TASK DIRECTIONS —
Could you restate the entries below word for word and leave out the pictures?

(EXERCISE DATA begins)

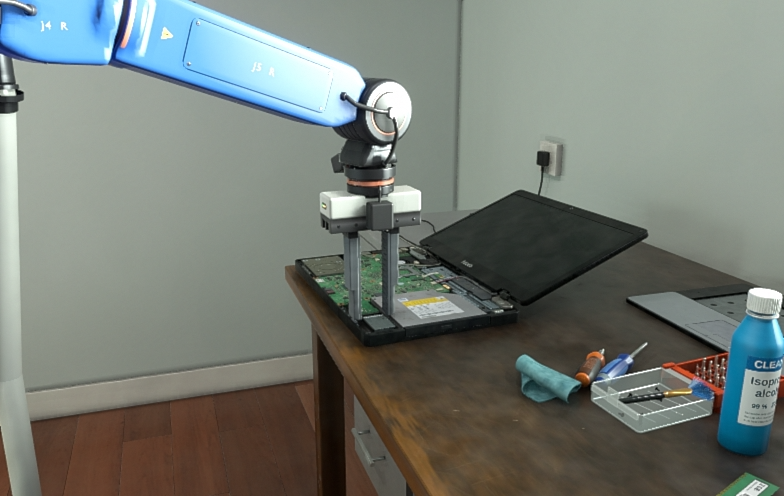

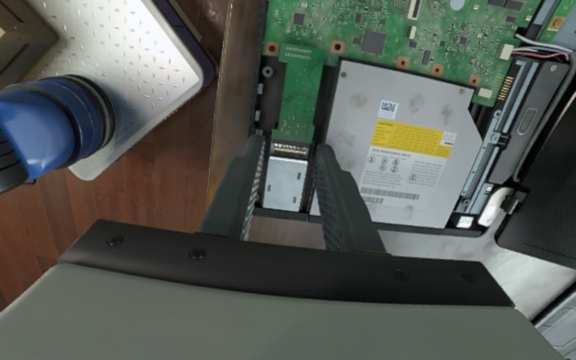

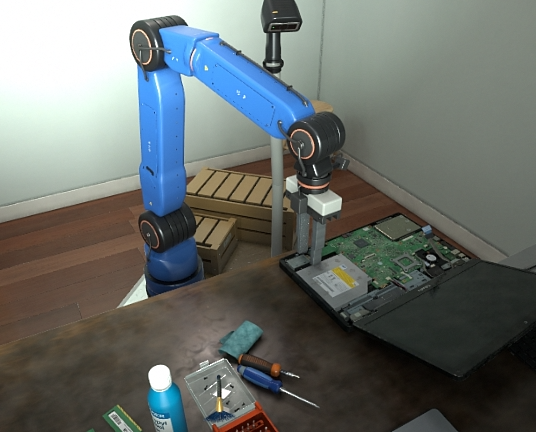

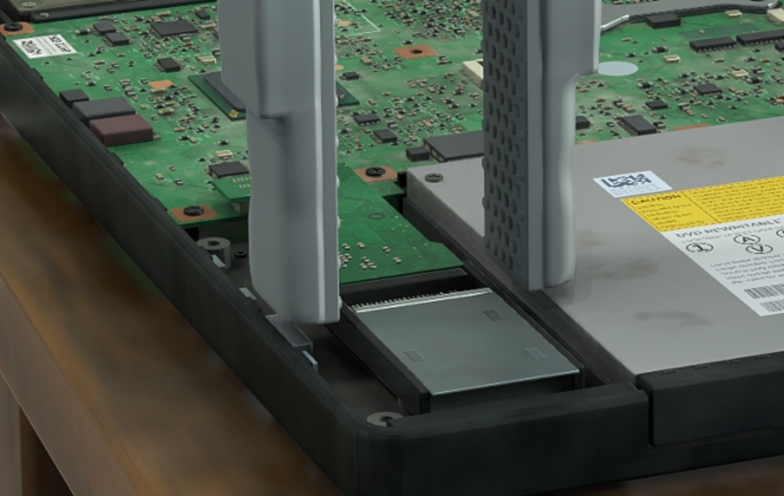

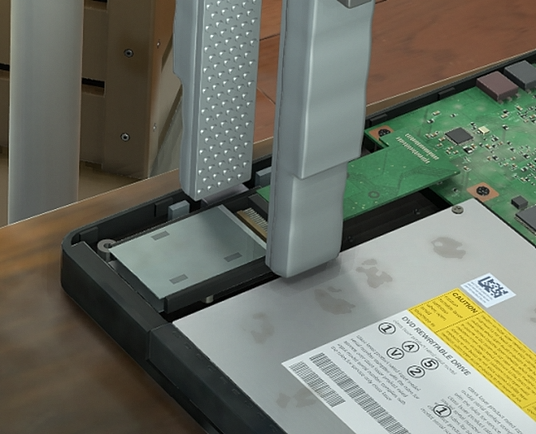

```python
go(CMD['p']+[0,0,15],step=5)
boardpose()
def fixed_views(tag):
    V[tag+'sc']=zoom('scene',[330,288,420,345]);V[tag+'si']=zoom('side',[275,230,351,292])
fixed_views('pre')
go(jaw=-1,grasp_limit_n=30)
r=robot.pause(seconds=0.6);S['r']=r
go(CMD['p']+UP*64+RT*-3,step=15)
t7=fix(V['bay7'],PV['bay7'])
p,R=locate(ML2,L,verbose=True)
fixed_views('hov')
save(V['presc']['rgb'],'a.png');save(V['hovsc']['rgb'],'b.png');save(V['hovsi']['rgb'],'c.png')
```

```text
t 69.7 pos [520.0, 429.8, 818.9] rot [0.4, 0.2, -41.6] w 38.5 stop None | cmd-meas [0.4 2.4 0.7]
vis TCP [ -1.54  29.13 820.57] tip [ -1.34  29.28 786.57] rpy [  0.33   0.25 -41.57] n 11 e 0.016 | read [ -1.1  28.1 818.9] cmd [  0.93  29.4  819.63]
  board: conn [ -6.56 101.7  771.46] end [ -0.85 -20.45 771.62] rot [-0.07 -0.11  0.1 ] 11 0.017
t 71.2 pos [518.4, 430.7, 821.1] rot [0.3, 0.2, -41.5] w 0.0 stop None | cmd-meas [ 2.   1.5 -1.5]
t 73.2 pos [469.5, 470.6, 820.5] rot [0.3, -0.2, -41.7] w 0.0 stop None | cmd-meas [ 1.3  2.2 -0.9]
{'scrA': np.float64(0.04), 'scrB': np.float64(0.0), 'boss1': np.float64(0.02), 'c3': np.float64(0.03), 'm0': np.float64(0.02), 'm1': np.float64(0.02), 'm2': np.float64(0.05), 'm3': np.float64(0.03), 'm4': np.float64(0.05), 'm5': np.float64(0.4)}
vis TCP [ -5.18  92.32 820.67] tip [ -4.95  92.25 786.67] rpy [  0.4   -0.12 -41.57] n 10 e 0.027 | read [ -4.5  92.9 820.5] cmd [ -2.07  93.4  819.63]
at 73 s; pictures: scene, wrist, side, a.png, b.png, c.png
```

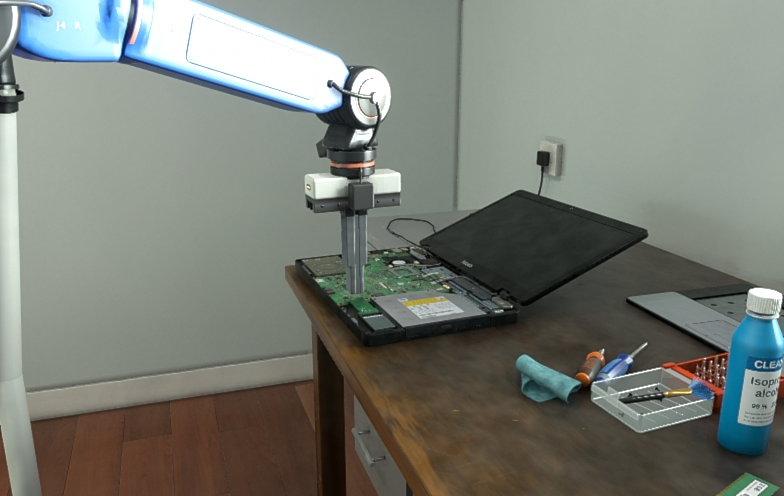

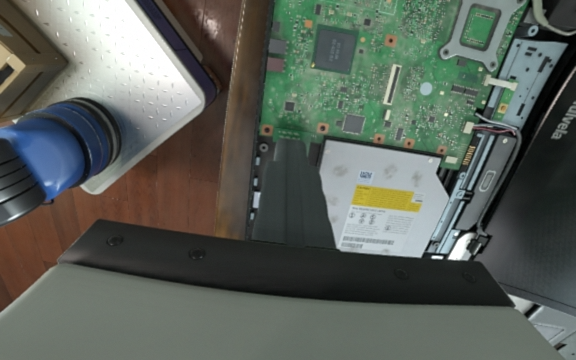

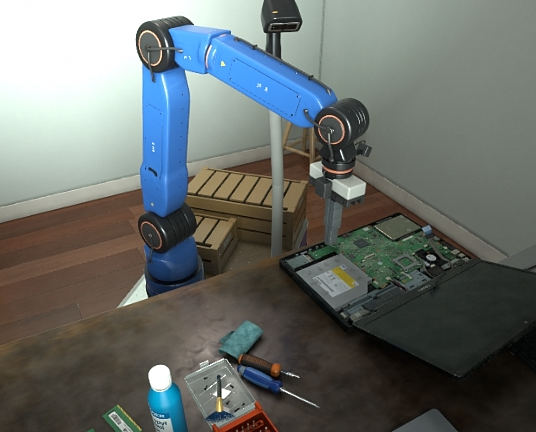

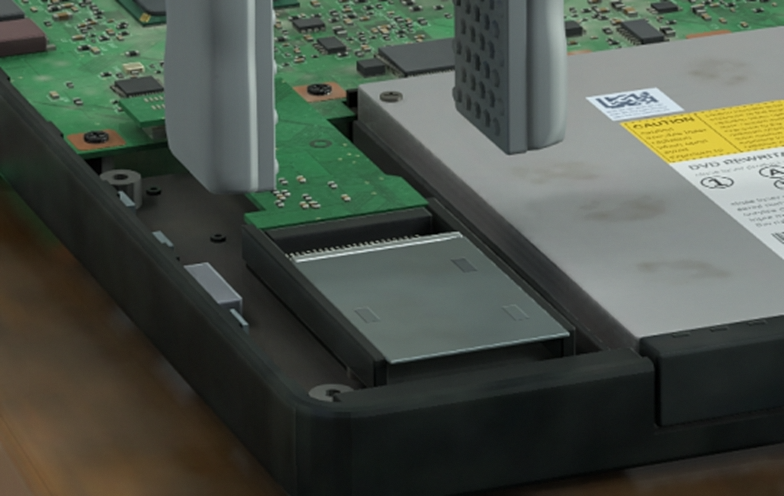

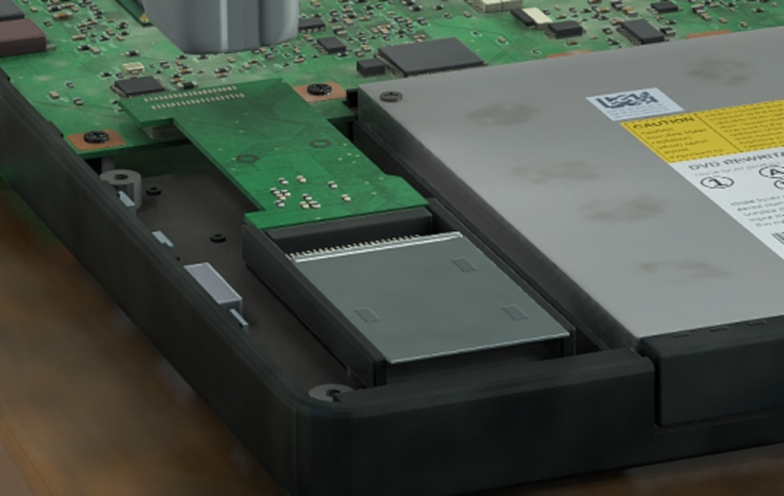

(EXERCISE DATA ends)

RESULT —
```python
go(CMD['p']+[0,0,15],step=5)
boardpose()
def fixed_views(tag):
    V[tag+'sc']=zoom('scene',[330,288,420,345]);V[tag+'si']=zoom('side',[275,230,351,292])
fixed_views('pre')
go(jaw=-1,grasp_limit_n=30)
r=robot.pause(seconds=0.6);S['r']=r
go(CMD['p']+UP*64+RT*-3,step=15)
t7=fix(V['bay7'],PV['bay7'])
p,R=locate(ML2,L,verbose=True)
fixed_views('hov')
save(V['presc']['rgb'],'a.png');save(V['hovsc']['rgb'],'b.png');save(V['hovsi']['rgb'],'c.png')
```

```text
t 69.7 pos [520.0, 429.8, 818.9] rot [0.4, 0.2, -41.6] w 38.5 stop None | cmd-meas [0.4 2.4 0.7]
vis TCP [ -1.54  29.13 820.57] tip [ -1.34  29.28 786.57] rpy [  0.33   0.25 -41.57] n 11 e 0.016 | read [ -1.1  28.1 818.9] cmd [  0.93  29.4  819.63]
  board: conn [ -6.56 101.7  771.46] end [ -0.85 -20.45 771.62] rot [-0.07 -0.11  0.1 ] 11 0.017
t 71.2 pos [518.4, 430.7, 821.1] rot [0.3, 0.2, -41.5] w 0.0 stop None | cmd-meas [ 2.   1.5 -1.5]
t 73.2 pos [469.5, 470.6, 820.5] rot [0.3, -0.2, -41.7] w 0.0 stop None | cmd-meas [ 1.3  2.2 -0.9]
{'scrA': np.float64(0.04), 'scrB': np.float64(0.0), 'boss1': np.float64(0.02), 'c3': np.float64(0.03), 'm0': np.float64(0.02), 'm1': np.float64(0.02), 'm2': np.float64(0.05), 'm3': np.float64(0.03), 'm4': np.float64(0.05), 'm5': np.float64(0.4)}
vis TCP [ -5.18  92.32 820.67] tip [ -4.95  92.25 786.67] rpy [  0.4   -0.12 -41.57] n 10 e 0.027 | read [ -4.5  92.9 820.5] cmd [ -2.07  93.4  819.63]
at 73 s; pictures: scene, wrist, side, a.png, b.png, c.png
```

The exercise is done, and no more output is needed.